As character defects go, WRSS is a fairly minor one. It’s also geography-related. I assume—though I have no research to back this up—that it affects pretty much the entire populations of states like North Dakota, South Dakota, Minnesota, and Wisconsin; and for Canadians it’s practically a birthright.
The full name for WRSS is Winter Related Superiority Syndrome. It is characterized by the regrettable (but understandable) tendency to feel virtuous and superior just because one happens to live in a part of the country that has severe winters.
You and I, of course, are much too stable and emotionally balanced to be affected by this trait. Or, at least, we are skilled and sneaky enough to keep it hidden. However, if you want to know whether any of your relatives or friends suffer from WRSS, here’s a diagnostic checklist:
1. Have you ever used the phrase, “Cold enough for you?” more than three times in one day? (Extra points if, when other people ask you this question, your standard answer is, “Not quite.”)
2. Do you feel a sense of pride if your home town makes national news for having the lowest temperature in the country?
3. Do you assert that shoveling snow is better exercise than yoga? (Extra points if you genuinely believe this to be true.)

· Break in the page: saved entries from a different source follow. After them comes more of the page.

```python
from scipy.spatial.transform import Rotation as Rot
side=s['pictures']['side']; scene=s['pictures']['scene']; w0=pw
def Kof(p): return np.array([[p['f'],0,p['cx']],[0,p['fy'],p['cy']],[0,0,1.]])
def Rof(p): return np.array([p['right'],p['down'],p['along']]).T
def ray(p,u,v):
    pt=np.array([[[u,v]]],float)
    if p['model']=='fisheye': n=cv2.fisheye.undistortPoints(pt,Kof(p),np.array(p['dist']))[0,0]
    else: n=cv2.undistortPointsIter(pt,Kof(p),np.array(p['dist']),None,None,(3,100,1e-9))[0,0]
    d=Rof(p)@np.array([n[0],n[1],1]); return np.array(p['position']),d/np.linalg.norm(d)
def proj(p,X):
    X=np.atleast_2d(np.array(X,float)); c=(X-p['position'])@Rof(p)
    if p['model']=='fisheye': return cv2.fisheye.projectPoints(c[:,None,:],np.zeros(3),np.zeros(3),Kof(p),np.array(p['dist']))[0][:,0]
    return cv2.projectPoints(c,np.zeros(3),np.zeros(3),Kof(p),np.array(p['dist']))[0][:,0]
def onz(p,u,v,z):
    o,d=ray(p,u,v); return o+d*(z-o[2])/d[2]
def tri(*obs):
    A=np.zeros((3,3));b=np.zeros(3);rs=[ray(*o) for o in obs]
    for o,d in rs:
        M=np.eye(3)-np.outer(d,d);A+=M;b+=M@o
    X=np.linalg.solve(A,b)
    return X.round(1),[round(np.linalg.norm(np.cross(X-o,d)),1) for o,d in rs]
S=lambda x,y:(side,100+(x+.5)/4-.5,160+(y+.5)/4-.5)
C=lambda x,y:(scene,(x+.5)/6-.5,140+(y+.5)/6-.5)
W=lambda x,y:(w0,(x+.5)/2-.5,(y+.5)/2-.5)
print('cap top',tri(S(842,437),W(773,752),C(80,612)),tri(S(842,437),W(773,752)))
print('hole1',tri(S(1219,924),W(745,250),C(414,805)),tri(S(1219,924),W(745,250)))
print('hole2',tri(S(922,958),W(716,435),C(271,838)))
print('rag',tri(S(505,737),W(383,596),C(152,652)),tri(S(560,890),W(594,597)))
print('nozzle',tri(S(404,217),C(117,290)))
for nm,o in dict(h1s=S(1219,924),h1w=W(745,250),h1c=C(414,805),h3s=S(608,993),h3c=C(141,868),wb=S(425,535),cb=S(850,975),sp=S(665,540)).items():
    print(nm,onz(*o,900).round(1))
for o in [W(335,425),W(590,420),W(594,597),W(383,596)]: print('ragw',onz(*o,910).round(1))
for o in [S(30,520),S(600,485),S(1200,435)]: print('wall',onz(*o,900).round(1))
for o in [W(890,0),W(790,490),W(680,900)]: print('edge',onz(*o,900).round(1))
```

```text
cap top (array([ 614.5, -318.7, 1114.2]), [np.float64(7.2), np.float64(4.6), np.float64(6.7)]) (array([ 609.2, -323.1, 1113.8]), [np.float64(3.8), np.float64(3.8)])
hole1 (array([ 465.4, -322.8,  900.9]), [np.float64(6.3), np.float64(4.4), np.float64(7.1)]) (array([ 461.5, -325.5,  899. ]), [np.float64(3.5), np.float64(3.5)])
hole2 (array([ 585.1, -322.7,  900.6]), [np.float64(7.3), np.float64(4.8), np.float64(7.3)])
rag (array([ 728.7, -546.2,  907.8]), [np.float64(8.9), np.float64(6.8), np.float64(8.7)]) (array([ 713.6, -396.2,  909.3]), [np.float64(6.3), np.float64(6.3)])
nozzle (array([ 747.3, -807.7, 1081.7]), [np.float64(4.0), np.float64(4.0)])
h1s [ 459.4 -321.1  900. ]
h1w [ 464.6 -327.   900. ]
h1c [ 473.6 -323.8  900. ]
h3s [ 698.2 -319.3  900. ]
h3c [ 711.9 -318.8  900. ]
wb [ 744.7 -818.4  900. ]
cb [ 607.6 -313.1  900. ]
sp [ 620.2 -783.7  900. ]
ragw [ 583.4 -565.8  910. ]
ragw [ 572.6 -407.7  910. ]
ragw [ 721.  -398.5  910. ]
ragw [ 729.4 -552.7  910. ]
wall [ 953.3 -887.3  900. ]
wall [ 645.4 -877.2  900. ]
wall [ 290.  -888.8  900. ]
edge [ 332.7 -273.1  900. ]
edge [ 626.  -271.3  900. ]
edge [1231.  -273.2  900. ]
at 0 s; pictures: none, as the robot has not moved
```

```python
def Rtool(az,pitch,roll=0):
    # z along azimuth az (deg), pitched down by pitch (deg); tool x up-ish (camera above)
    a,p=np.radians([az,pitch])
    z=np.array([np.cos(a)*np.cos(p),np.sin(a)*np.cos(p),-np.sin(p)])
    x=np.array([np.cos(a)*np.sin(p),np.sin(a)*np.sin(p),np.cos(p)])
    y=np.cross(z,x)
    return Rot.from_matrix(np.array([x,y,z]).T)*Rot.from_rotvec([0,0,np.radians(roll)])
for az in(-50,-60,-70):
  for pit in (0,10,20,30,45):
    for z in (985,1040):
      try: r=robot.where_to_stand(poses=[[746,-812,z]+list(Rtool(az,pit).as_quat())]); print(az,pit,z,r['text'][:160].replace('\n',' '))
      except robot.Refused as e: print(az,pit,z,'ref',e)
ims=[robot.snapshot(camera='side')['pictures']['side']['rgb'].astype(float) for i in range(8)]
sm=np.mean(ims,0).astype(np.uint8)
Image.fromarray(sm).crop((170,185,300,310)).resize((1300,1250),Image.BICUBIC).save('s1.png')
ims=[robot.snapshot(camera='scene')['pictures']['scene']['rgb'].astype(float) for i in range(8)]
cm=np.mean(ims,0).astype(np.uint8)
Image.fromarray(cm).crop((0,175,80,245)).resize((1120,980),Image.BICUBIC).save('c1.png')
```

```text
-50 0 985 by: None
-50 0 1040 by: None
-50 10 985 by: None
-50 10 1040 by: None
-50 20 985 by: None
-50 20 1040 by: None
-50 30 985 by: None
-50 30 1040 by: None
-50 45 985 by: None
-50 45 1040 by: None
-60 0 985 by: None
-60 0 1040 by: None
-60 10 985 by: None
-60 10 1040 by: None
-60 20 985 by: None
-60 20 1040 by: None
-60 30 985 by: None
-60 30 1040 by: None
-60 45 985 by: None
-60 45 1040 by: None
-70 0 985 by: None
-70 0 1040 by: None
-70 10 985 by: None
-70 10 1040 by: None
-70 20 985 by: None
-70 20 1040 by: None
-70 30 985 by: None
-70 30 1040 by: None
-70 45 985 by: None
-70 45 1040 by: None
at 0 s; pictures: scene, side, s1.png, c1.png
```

4. Do you find it odd that some people don’t appreciate the beauty of words like “slush” and “thaw”?
5. Have you ever said out loud, in public, that you think insulated coveralls or long underwear are sexy?

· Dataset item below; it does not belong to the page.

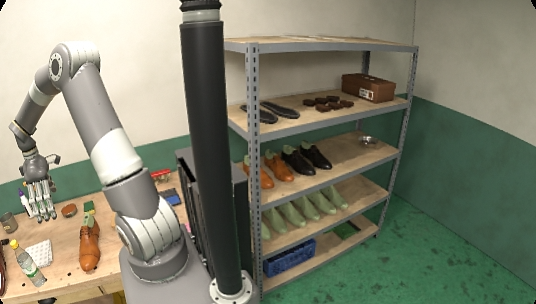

6. Do you regard, “It took me 20 minutes to scrape off my car,” as a legitimate excuse for being late for work?
7. Have you ever practiced blowing “smoke” rings when it’s cold enough so you can see your breath?

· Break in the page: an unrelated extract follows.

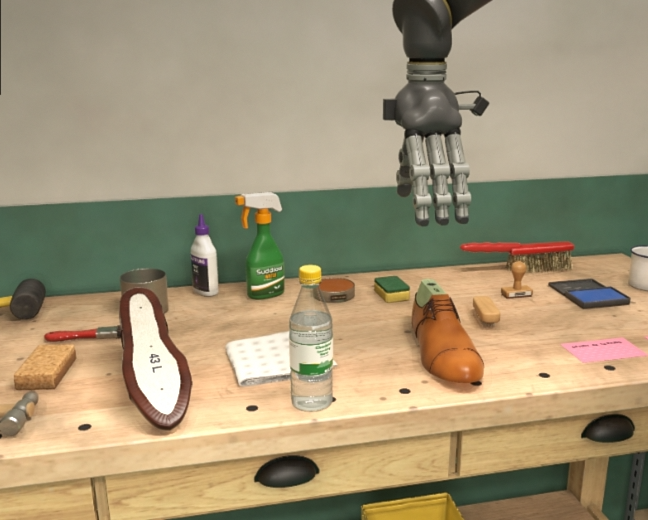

8. Have you ever asked someone from, say, Florida, how they can stand to live in a place that doesn’t have four seasons?
9. Are you sometimes tempted to go south for the winter, but you would never actually do it because you’re afraid it would make you look like a wimp?
10. Have you ever bragged about being able to perform miracles—pointing out that, for several months of the year, it’s no big deal for you to walk on water?
And finally, here’s how to discover whether your case of WRSS is incurable: You feel acute embarrassment if you’ve made up something snarky about cold weather, only to find that the day you publish it turns out to be sunny with a high of 50 degrees.